WASHINGTON (8/23/10)--Credit Union National Association (CUNA) President/CEO Bill Cheney last week urged President Barack Obama to include support for legislation that would lift the cap on credit union member business lending (MBL) as he continues to publicly back a Senate job creation bill. Obama’s support for the MBL legislation, which has met opposition from community bankers, “would provide a critical boost to the efforts in Congress to help credit unions facilitate the creation of jobs across the country,” Cheney said.
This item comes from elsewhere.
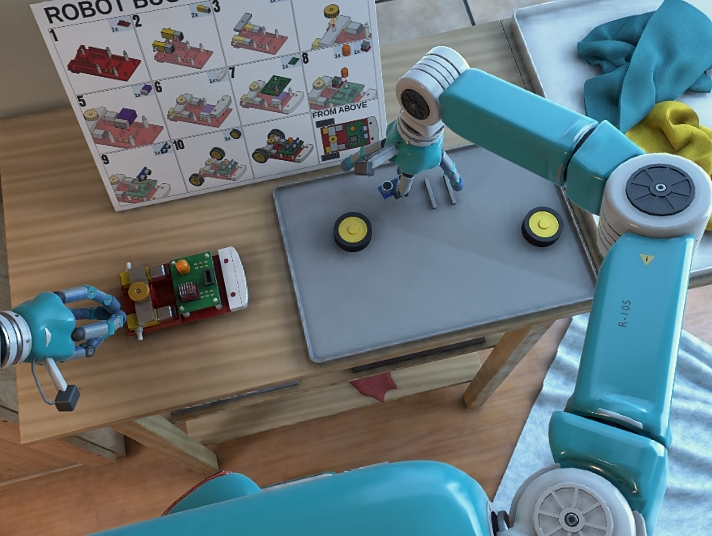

In a speech delivered late last week, Obama asked members of Congress to put political games aside and work on creating new jobs. “Consistent with your goal to boost small businesses and the economy, we believe credit unions should be allowed to help create more jobs by making more member business loans, in the aggregate up to 27.5% of their assets,” Cheney said. “This move, championed by Senator Mark Udall (D-Colo.) and others, will not cost taxpayers one cent,” Cheney added. CUNA has estimated that lifting the cap would create over 108,000 new jobs and inject as much as $10.8 billion in funds into a still ailing economy.